Ladd's study addresses the issue with more precision by focusing only on North Carolina and looking at the change in charters and public schools over time. By measuring change over time, Ladd is able to compare charters to themselves and public schools to themselves, mooting claims of unfair comparisons. This analysis reveals an extremely troubling dynamic. As the chart below shows, charter schools are becoming "whiter" and traditional public schools more heavily populated by students of color.
This phenomena has particular salience in North Carolina given its history of relatively integrated public schools. As I warned two years ago in Charter Schools, Vouchers, and the Public Good, the existence of an "exit option" is extremely dangerous in school systems actively seeking to maintain pluralistic values and integrated student bodies. An easily available exit option can create the means by which "dissenters" undermine the democratic majority's will and vision for public education. They can, in effect, make a school system more homogeneous by leaving it and, thus, leave it lease able to diversify.

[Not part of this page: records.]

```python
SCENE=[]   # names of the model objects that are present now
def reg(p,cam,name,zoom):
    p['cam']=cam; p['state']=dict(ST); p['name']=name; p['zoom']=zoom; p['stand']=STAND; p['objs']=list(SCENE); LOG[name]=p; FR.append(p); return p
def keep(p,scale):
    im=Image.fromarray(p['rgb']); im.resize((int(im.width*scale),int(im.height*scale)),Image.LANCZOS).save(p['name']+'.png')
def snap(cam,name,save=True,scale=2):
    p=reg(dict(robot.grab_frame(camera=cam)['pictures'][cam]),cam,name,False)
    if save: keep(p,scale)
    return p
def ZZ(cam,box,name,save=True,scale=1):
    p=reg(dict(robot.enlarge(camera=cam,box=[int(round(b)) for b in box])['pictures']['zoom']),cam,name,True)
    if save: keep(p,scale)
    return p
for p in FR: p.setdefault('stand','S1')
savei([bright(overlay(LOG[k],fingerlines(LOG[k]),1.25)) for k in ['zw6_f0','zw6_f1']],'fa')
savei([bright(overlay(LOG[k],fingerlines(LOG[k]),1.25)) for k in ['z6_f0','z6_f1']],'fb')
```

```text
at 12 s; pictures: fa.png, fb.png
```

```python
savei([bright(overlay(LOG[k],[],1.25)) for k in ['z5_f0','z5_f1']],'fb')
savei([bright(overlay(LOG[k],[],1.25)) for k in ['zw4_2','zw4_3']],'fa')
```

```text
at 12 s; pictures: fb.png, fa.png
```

North Carolina is, by no means, perfect, but it has probably tried harder than any other state to desegregate its schools, including by voluntary measures. Most notably, Wake County has been hailed as a national leader for its past policies' limiting the concentration of poverty in any given school to forty percent. This plan, however, has been increasingly controversial in recent years, with radical shifts in the school board makeup. Thus, based on my prior concerns, it is no surprise that North Carolina may be presenting as a poster-child for worst case scenarios for charter schools and resegregation. Ladd's work shows an particularly disturbing trend of predominantly white schools, which are significantly less integrated than the system from which they are exiting, popping up in Wake County and other similarly situated counties.